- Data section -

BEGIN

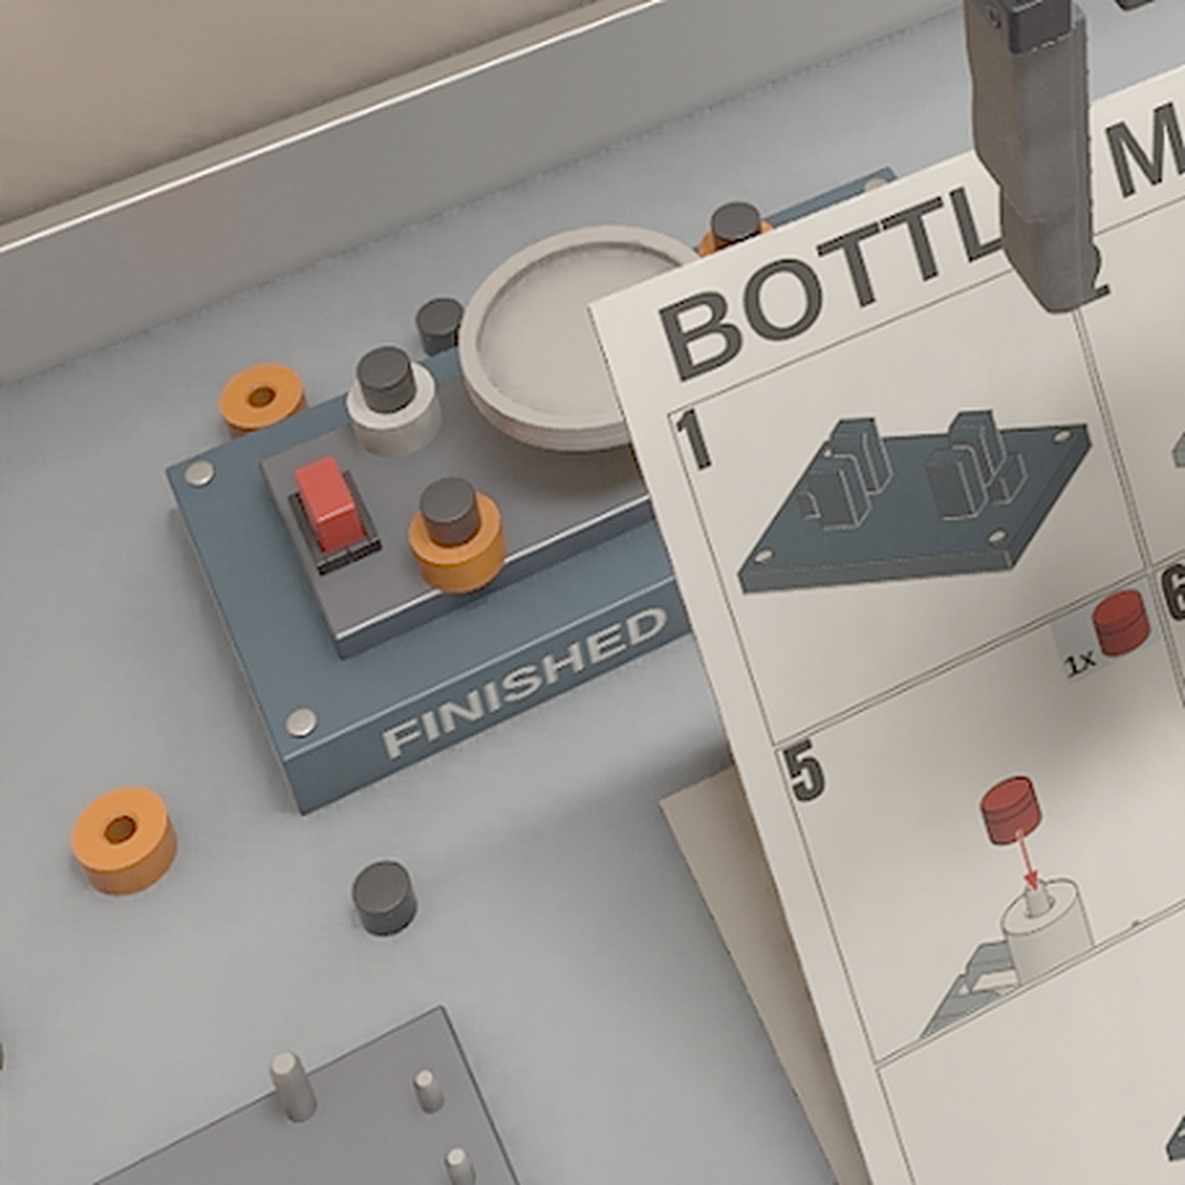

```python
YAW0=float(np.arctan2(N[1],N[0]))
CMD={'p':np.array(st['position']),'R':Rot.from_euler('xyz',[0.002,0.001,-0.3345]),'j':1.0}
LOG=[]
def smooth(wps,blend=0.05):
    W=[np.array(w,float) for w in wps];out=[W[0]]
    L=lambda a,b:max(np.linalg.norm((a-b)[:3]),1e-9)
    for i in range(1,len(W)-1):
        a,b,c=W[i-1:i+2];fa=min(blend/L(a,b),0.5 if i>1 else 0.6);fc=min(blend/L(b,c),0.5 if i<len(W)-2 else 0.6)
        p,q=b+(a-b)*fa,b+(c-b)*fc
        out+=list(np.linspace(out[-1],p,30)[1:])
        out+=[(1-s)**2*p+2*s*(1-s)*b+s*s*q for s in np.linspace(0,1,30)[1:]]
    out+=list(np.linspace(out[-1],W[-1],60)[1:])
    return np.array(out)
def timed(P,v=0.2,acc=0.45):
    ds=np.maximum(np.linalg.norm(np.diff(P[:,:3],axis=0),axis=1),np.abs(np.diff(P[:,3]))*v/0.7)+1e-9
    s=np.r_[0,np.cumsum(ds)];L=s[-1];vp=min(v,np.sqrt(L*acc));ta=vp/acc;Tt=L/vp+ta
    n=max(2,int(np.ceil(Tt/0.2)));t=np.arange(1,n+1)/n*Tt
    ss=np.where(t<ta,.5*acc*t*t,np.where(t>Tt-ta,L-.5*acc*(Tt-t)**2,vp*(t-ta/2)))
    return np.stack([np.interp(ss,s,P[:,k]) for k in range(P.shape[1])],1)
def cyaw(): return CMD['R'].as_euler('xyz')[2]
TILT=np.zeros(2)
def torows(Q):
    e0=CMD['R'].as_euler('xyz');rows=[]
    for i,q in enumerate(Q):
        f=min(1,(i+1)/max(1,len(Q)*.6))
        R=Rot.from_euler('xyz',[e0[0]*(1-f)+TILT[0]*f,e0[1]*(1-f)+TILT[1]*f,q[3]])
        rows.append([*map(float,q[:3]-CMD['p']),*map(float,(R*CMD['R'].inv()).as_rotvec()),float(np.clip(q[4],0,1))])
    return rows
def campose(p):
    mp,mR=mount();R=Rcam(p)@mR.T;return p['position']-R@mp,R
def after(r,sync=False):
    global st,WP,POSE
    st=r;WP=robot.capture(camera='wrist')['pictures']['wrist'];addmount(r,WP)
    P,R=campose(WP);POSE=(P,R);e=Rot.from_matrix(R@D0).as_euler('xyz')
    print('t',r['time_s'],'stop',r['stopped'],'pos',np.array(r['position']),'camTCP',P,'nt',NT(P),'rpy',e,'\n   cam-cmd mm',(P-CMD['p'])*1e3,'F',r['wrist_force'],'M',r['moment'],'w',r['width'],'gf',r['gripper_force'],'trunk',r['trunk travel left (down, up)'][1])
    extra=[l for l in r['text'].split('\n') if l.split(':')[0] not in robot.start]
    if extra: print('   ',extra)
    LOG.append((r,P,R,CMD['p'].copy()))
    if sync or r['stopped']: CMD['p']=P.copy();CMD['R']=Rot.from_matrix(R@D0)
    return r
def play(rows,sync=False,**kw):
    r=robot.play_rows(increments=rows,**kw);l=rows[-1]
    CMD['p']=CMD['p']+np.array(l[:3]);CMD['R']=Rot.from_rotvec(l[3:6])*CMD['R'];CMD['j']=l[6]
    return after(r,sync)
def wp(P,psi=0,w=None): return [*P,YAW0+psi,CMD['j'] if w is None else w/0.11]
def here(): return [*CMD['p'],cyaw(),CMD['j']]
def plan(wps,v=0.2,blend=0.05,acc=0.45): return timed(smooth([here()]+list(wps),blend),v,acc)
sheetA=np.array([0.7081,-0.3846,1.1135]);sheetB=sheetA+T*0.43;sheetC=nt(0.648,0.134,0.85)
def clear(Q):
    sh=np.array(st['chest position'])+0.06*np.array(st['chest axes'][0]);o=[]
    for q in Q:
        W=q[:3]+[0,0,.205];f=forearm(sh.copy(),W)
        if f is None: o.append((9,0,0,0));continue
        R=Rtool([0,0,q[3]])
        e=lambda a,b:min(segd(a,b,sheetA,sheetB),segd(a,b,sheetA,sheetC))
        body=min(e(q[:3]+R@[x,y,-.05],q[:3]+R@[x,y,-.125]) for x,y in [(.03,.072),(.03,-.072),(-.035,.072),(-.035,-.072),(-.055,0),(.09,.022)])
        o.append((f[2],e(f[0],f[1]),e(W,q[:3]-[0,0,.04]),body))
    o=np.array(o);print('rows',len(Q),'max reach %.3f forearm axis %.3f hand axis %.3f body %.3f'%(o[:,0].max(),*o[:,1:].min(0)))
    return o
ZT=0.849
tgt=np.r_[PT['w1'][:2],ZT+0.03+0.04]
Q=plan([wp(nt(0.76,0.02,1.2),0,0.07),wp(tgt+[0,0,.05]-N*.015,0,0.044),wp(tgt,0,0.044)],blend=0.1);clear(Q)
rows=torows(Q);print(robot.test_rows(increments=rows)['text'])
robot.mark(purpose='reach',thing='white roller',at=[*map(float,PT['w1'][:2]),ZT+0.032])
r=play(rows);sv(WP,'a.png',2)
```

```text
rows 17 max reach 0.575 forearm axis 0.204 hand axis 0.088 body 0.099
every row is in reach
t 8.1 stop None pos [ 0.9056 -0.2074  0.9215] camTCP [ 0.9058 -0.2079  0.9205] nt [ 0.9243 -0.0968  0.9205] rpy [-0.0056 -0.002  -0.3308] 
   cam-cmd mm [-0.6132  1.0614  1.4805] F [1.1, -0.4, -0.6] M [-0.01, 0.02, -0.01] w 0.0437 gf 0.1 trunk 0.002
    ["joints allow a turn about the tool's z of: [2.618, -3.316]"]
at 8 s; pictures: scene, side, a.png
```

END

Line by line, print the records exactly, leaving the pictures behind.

```python
YAW0=float(np.arctan2(N[1],N[0]))
CMD={'p':np.array(st['position']),'R':Rot.from_euler('xyz',[0.002,0.001,-0.3345]),'j':1.0}
LOG=[]
def smooth(wps,blend=0.05):
    W=[np.array(w,float) for w in wps];out=[W[0]]
    L=lambda a,b:max(np.linalg.norm((a-b)[:3]),1e-9)
    for i in range(1,len(W)-1):
        a,b,c=W[i-1:i+2];fa=min(blend/L(a,b),0.5 if i>1 else 0.6);fc=min(blend/L(b,c),0.5 if i<len(W)-2 else 0.6)
        p,q=b+(a-b)*fa,b+(c-b)*fc
        out+=list(np.linspace(out[-1],p,30)[1:])
        out+=[(1-s)**2*p+2*s*(1-s)*b+s*s*q for s in np.linspace(0,1,30)[1:]]
    out+=list(np.linspace(out[-1],W[-1],60)[1:])
    return np.array(out)
def timed(P,v=0.2,acc=0.45):
    ds=np.maximum(np.linalg.norm(np.diff(P[:,:3],axis=0),axis=1),np.abs(np.diff(P[:,3]))*v/0.7)+1e-9
    s=np.r_[0,np.cumsum(ds)];L=s[-1];vp=min(v,np.sqrt(L*acc));ta=vp/acc;Tt=L/vp+ta
    n=max(2,int(np.ceil(Tt/0.2)));t=np.arange(1,n+1)/n*Tt
    ss=np.where(t<ta,.5*acc*t*t,np.where(t>Tt-ta,L-.5*acc*(Tt-t)**2,vp*(t-ta/2)))
    return np.stack([np.interp(ss,s,P[:,k]) for k in range(P.shape[1])],1)
def cyaw(): return CMD['R'].as_euler('xyz')[2]
TILT=np.zeros(2)
def torows(Q):
    e0=CMD['R'].as_euler('xyz');rows=[]
    for i,q in enumerate(Q):
        f=min(1,(i+1)/max(1,len(Q)*.6))
        R=Rot.from_euler('xyz',[e0[0]*(1-f)+TILT[0]*f,e0[1]*(1-f)+TILT[1]*f,q[3]])
        rows.append([*map(float,q[:3]-CMD['p']),*map(float,(R*CMD['R'].inv()).as_rotvec()),float(np.clip(q[4],0,1))])
    return rows
def campose(p):
    mp,mR=mount();R=Rcam(p)@mR.T;return p['position']-R@mp,R
def after(r,sync=False):
    global st,WP,POSE
    st=r;WP=robot.capture(camera='wrist')['pictures']['wrist'];addmount(r,WP)
    P,R=campose(WP);POSE=(P,R);e=Rot.from_matrix(R@D0).as_euler('xyz')
    print('t',r['time_s'],'stop',r['stopped'],'pos',np.array(r['position']),'camTCP',P,'nt',NT(P),'rpy',e,'\n   cam-cmd mm',(P-CMD['p'])*1e3,'F',r['wrist_force'],'M',r['moment'],'w',r['width'],'gf',r['gripper_force'],'trunk',r['trunk travel left (down, up)'][1])
    extra=[l for l in r['text'].split('\n') if l.split(':')[0] not in robot.start]
    if extra: print('   ',extra)
    LOG.append((r,P,R,CMD['p'].copy()))
    if sync or r['stopped']: CMD['p']=P.copy();CMD['R']=Rot.from_matrix(R@D0)
    return r
def play(rows,sync=False,**kw):
    r=robot.play_rows(increments=rows,**kw);l=rows[-1]
    CMD['p']=CMD['p']+np.array(l[:3]);CMD['R']=Rot.from_rotvec(l[3:6])*CMD['R'];CMD['j']=l[6]
    return after(r,sync)
def wp(P,psi=0,w=None): return [*P,YAW0+psi,CMD['j'] if w is None else w/0.11]
def here(): return [*CMD['p'],cyaw(),CMD['j']]
def plan(wps,v=0.2,blend=0.05,acc=0.45): return timed(smooth([here()]+list(wps),blend),v,acc)
sheetA=np.array([0.7081,-0.3846,1.1135]);sheetB=sheetA+T*0.43;sheetC=nt(0.648,0.134,0.85)
def clear(Q):
    sh=np.array(st['chest position'])+0.06*np.array(st['chest axes'][0]);o=[]
    for q in Q:
        W=q[:3]+[0,0,.205];f=forearm(sh.copy(),W)
        if f is None: o.append((9,0,0,0));continue
        R=Rtool([0,0,q[3]])
        e=lambda a,b:min(segd(a,b,sheetA,sheetB),segd(a,b,sheetA,sheetC))
        body=min(e(q[:3]+R@[x,y,-.05],q[:3]+R@[x,y,-.125]) for x,y in [(.03,.072),(.03,-.072),(-.035,.072),(-.035,-.072),(-.055,0),(.09,.022)])
        o.append((f[2],e(f[0],f[1]),e(W,q[:3]-[0,0,.04]),body))
    o=np.array(o);print('rows',len(Q),'max reach %.3f forearm axis %.3f hand axis %.3f body %.3f'%(o[:,0].max(),*o[:,1:].min(0)))
    return o
ZT=0.849
tgt=np.r_[PT['w1'][:2],ZT+0.03+0.04]
Q=plan([wp(nt(0.76,0.02,1.2),0,0.07),wp(tgt+[0,0,.05]-N*.015,0,0.044),wp(tgt,0,0.044)],blend=0.1);clear(Q)
rows=torows(Q);print(robot.test_rows(increments=rows)['text'])
robot.mark(purpose='reach',thing='white roller',at=[*map(float,PT['w1'][:2]),ZT+0.032])
r=play(rows);sv(WP,'a.png',2)
```

```text
rows 17 max reach 0.575 forearm axis 0.204 hand axis 0.088 body 0.099
every row is in reach
t 8.1 stop None pos [ 0.9056 -0.2074  0.9215] camTCP [ 0.9058 -0.2079  0.9205] nt [ 0.9243 -0.0968  0.9205] rpy [-0.0056 -0.002  -0.3308] 
   cam-cmd mm [-0.6132  1.0614  1.4805] F [1.1, -0.4, -0.6] M [-0.01, 0.02, -0.01] w 0.0437 gf 0.1 trunk 0.002
    ["joints allow a turn about the tool's z of: [2.618, -3.316]"]
at 8 s; pictures: scene, side, a.png
```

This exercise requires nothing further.